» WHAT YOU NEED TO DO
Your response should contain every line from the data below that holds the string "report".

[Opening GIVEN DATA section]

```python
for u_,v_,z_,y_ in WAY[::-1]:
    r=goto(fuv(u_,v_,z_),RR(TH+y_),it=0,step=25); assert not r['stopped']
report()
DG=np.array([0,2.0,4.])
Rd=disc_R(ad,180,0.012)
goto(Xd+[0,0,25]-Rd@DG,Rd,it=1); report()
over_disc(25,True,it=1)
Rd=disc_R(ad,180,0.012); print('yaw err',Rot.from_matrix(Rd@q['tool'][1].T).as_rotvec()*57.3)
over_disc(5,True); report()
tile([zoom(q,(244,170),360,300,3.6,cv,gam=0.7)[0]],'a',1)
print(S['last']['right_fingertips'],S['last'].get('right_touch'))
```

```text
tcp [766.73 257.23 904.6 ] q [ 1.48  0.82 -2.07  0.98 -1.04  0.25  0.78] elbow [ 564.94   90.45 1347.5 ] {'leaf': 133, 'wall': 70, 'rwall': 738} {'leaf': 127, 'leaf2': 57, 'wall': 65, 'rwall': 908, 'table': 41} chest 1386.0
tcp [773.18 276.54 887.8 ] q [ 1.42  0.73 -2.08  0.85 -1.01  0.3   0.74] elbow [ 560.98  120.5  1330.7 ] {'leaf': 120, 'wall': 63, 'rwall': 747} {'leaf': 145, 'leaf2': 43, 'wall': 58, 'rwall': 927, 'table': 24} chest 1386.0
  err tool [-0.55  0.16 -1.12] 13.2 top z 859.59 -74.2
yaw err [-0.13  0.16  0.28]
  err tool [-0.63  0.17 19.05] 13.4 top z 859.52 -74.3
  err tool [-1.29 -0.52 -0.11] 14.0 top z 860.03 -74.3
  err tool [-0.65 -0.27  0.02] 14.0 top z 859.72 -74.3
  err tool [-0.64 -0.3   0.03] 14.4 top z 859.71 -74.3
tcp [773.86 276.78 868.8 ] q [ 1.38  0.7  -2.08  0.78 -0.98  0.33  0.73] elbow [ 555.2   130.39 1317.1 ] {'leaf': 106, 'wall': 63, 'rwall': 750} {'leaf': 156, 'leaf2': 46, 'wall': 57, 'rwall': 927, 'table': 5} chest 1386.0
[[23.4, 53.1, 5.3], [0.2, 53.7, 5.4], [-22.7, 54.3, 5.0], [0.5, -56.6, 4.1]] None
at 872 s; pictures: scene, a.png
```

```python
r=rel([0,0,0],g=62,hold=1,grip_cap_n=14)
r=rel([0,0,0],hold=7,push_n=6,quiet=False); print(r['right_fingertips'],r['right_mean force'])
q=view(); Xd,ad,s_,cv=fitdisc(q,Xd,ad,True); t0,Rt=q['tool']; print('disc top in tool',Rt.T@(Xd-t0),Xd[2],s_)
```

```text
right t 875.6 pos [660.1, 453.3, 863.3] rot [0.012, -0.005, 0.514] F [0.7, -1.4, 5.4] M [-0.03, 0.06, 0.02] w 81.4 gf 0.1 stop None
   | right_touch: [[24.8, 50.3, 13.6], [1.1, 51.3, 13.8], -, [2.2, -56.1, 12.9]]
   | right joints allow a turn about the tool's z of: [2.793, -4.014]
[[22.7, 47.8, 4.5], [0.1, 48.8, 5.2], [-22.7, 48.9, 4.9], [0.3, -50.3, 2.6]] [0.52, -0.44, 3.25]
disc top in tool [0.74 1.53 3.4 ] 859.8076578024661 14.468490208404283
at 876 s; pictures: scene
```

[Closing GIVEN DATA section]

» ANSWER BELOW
report()
goto(Xd+[0,0,25]-Rd@DG,Rd,it=1); report()
over_disc(5,True); report()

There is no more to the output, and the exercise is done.